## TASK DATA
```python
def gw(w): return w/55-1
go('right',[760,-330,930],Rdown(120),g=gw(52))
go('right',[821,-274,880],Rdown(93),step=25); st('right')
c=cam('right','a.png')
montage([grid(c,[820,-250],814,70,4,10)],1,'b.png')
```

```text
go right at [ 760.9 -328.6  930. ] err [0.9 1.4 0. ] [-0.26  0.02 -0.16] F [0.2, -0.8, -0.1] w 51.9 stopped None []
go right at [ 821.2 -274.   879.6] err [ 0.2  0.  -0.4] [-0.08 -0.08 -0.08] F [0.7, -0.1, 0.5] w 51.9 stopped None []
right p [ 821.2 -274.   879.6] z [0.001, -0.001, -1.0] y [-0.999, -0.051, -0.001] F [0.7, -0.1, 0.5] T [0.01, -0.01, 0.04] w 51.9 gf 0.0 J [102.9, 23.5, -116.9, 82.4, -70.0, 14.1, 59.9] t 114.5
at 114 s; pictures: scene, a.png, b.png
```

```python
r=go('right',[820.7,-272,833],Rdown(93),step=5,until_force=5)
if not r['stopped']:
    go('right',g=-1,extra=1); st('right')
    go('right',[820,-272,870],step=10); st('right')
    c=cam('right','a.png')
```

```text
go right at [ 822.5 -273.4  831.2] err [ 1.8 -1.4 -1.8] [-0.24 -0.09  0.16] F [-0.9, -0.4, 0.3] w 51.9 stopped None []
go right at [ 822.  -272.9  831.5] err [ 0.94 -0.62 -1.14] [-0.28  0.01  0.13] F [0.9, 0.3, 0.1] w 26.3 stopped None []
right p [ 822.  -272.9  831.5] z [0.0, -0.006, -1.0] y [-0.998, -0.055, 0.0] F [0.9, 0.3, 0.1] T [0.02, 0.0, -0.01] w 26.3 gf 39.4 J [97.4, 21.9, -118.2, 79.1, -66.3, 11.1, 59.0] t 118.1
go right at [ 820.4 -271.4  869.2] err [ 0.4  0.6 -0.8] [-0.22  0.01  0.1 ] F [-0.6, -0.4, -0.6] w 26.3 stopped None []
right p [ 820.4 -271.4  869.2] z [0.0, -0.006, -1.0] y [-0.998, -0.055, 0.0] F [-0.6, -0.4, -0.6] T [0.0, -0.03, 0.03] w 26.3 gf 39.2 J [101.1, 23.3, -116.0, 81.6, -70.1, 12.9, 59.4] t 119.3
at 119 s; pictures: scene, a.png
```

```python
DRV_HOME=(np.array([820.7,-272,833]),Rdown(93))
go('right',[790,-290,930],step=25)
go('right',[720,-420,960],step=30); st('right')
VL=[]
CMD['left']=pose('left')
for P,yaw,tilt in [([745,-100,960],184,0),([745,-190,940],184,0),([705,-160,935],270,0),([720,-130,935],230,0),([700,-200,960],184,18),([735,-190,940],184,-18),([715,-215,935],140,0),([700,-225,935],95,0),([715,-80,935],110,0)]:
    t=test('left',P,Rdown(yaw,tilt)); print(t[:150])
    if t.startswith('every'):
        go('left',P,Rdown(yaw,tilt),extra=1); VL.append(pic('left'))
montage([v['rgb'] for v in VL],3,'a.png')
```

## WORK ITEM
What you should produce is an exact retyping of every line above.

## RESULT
```python
def gw(w): return w/55-1
go('right',[760,-330,930],Rdown(120),g=gw(52))
go('right',[821,-274,880],Rdown(93),step=25); st('right')
c=cam('right','a.png')
montage([grid(c,[820,-250],814,70,4,10)],1,'b.png')
```

```text
go right at [ 760.9 -328.6  930. ] err [0.9 1.4 0. ] [-0.26  0.02 -0.16] F [0.2, -0.8, -0.1] w 51.9 stopped None []
go right at [ 821.2 -274.   879.6] err [ 0.2  0.  -0.4] [-0.08 -0.08 -0.08] F [0.7, -0.1, 0.5] w 51.9 stopped None []
right p [ 821.2 -274.   879.6] z [0.001, -0.001, -1.0] y [-0.999, -0.051, -0.001] F [0.7, -0.1, 0.5] T [0.01, -0.01, 0.04] w 51.9 gf 0.0 J [102.9, 23.5, -116.9, 82.4, -70.0, 14.1, 59.9] t 114.5
at 114 s; pictures: scene, a.png, b.png
```

```python
r=go('right',[820.7,-272,833],Rdown(93),step=5,until_force=5)
if not r['stopped']:
    go('right',g=-1,extra=1); st('right')
    go('right',[820,-272,870],step=10); st('right')
    c=cam('right','a.png')
```

```text
go right at [ 822.5 -273.4  831.2] err [ 1.8 -1.4 -1.8] [-0.24 -0.09  0.16] F [-0.9, -0.4, 0.3] w 51.9 stopped None []
go right at [ 822.  -272.9  831.5] err [ 0.94 -0.62 -1.14] [-0.28  0.01  0.13] F [0.9, 0.3, 0.1] w 26.3 stopped None []
right p [ 822.  -272.9  831.5] z [0.0, -0.006, -1.0] y [-0.998, -0.055, 0.0] F [0.9, 0.3, 0.1] T [0.02, 0.0, -0.01] w 26.3 gf 39.4 J [97.4, 21.9, -118.2, 79.1, -66.3, 11.1, 59.0] t 118.1
go right at [ 820.4 -271.4  869.2] err [ 0.4  0.6 -0.8] [-0.22  0.01  0.1 ] F [-0.6, -0.4, -0.6] w 26.3 stopped None []
right p [ 820.4 -271.4  869.2] z [0.0, -0.006, -1.0] y [-0.998, -0.055, 0.0] F [-0.6, -0.4, -0.6] T [0.0, -0.03, 0.03] w 26.3 gf 39.2 J [101.1, 23.3, -116.0, 81.6, -70.1, 12.9, 59.4] t 119.3
at 119 s; pictures: scene, a.png
```

```python
DRV_HOME=(np.array([820.7,-272,833]),Rdown(93))
go('right',[790,-290,930],step=25)
go('right',[720,-420,960],step=30); st('right')
VL=[]
CMD['left']=pose('left')
for P,yaw,tilt in [([745,-100,960],184,0),([745,-190,940],184,0),([705,-160,935],270,0),([720,-130,935],230,0),([700,-200,960],184,18),([735,-190,940],184,-18),([715,-215,935],140,0),([700,-225,935],95,0),([715,-80,935],110,0)]:
    t=test('left',P,Rdown(yaw,tilt)); print(t[:150])
    if t.startswith('every'):
        go('left',P,Rdown(yaw,tilt),extra=1); VL.append(pic('left'))
montage([v['rgb'] for v in VL],3,'a.png')
```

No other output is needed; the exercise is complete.